Great work! I am wondering, beside multi-lingual, what's main difference or improvement over your ICCV2019 work?

Do they have similar performance?

jwehrmann commented 4 years ago

Hi! Thank you. Q: what's main difference or improvement over your ICCV2019 work? A: They are quite different. The ICCV work introduces novelty in the text encoder, in the loss function, and image encoder. That loss function makes the early stage of the training allowing for training with multiple languages even in character-level.

The AAAI work (namely, ADAPT, that is coded in this repo) uses a default text encoder, and brings novelty in the way of computing the similarity matrix (cosine for all possible image-caption pairs).
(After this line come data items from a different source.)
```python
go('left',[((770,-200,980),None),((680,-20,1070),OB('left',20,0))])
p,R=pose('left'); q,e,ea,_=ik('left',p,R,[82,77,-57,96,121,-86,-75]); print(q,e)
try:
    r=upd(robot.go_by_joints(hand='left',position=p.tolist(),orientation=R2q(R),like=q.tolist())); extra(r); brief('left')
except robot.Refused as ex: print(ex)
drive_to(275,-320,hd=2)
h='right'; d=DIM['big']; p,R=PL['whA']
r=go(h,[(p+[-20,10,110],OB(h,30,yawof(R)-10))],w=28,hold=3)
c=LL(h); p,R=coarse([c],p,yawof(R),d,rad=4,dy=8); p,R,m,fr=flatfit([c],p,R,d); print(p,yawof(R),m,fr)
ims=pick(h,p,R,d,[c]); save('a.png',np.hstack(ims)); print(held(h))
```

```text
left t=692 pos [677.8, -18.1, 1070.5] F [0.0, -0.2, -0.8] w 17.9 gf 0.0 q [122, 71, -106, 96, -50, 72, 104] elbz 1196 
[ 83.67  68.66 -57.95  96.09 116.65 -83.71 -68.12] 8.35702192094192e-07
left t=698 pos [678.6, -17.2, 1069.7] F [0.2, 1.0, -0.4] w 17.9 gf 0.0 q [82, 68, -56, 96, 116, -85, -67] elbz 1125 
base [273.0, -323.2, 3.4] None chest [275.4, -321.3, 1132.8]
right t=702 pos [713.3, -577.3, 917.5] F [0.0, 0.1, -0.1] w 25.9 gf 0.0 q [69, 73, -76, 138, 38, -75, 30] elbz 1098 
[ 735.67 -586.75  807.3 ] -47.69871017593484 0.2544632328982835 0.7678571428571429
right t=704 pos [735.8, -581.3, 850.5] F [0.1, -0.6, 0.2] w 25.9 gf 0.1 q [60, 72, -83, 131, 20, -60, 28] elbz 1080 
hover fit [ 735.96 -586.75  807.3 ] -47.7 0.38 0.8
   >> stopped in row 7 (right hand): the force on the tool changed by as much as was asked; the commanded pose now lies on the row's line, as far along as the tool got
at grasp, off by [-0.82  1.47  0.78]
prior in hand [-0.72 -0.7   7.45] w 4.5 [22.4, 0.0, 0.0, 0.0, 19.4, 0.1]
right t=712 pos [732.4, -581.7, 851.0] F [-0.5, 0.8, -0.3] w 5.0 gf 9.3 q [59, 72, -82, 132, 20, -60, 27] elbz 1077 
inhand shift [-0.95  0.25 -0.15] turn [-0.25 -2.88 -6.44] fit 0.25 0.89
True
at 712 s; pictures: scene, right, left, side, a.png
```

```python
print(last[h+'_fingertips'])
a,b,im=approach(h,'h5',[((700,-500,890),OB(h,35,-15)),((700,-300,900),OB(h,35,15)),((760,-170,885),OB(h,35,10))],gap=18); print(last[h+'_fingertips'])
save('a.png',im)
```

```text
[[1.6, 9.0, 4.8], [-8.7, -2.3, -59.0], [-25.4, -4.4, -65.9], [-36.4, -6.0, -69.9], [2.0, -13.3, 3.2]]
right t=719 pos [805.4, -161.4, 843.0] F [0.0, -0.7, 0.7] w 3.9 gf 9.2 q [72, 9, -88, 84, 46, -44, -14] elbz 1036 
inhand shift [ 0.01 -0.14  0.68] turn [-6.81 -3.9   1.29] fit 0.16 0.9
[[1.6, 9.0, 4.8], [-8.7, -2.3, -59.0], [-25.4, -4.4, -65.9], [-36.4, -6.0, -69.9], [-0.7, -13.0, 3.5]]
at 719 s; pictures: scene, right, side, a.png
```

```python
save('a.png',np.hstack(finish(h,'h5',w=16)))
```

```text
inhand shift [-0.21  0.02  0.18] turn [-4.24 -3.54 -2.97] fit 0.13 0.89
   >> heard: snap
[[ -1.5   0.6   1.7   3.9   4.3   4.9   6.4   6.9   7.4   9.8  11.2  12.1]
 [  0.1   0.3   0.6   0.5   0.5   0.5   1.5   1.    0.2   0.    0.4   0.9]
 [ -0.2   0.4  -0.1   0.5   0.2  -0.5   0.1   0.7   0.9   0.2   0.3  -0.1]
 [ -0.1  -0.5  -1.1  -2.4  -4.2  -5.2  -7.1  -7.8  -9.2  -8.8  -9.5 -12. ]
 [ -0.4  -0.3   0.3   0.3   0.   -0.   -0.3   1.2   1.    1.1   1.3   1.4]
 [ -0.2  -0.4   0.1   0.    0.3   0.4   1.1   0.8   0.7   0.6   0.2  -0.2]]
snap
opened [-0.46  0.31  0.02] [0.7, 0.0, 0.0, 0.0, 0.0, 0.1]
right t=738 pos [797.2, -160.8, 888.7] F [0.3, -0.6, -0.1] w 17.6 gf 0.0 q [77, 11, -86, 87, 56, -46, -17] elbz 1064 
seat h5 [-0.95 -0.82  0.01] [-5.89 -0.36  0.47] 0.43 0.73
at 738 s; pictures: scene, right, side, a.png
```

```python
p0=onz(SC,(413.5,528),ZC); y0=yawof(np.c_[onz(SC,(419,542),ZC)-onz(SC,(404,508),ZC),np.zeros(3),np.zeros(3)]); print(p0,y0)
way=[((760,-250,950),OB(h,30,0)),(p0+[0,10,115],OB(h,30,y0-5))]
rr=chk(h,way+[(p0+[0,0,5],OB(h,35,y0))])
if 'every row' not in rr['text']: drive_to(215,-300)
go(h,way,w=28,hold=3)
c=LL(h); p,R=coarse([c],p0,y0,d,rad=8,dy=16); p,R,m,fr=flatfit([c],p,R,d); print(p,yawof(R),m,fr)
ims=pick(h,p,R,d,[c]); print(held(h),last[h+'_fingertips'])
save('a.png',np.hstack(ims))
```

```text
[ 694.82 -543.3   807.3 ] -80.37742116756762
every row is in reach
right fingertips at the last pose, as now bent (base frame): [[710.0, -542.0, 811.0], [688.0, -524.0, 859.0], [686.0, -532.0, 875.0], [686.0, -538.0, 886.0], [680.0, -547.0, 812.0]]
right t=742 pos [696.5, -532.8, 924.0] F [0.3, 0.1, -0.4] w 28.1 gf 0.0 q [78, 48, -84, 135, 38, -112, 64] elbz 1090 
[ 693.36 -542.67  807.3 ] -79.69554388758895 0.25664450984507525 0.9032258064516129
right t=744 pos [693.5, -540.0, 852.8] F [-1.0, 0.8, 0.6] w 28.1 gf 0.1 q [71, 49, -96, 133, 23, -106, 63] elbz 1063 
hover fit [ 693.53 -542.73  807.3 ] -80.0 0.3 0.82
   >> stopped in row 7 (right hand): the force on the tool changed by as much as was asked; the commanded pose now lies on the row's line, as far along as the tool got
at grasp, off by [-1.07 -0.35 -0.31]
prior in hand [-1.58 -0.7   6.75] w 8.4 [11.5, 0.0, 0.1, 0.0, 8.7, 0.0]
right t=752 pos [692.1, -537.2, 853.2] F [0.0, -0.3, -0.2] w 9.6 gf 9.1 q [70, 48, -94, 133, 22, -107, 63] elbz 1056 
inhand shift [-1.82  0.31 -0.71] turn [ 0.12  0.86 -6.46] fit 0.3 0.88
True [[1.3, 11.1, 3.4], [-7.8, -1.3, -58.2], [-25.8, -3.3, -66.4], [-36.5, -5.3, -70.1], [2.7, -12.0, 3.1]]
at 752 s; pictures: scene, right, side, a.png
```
We use a vector from the sentences to filter vectors that represent image regions, in a top-down manner. By doing so, the same image can be represented in several distinct ways depending on the textual query provided.

Q: Do they have similar performance? A: ADAPT work provides much higher gains in predictive performance. Currently, I am investigating the effect of ADAPT in a multilingual setting for my thesis.

ratthachat commented 4 years ago

Thanks so much! I had a chance to attend your poster at ICCV Korea and happy to see your next works!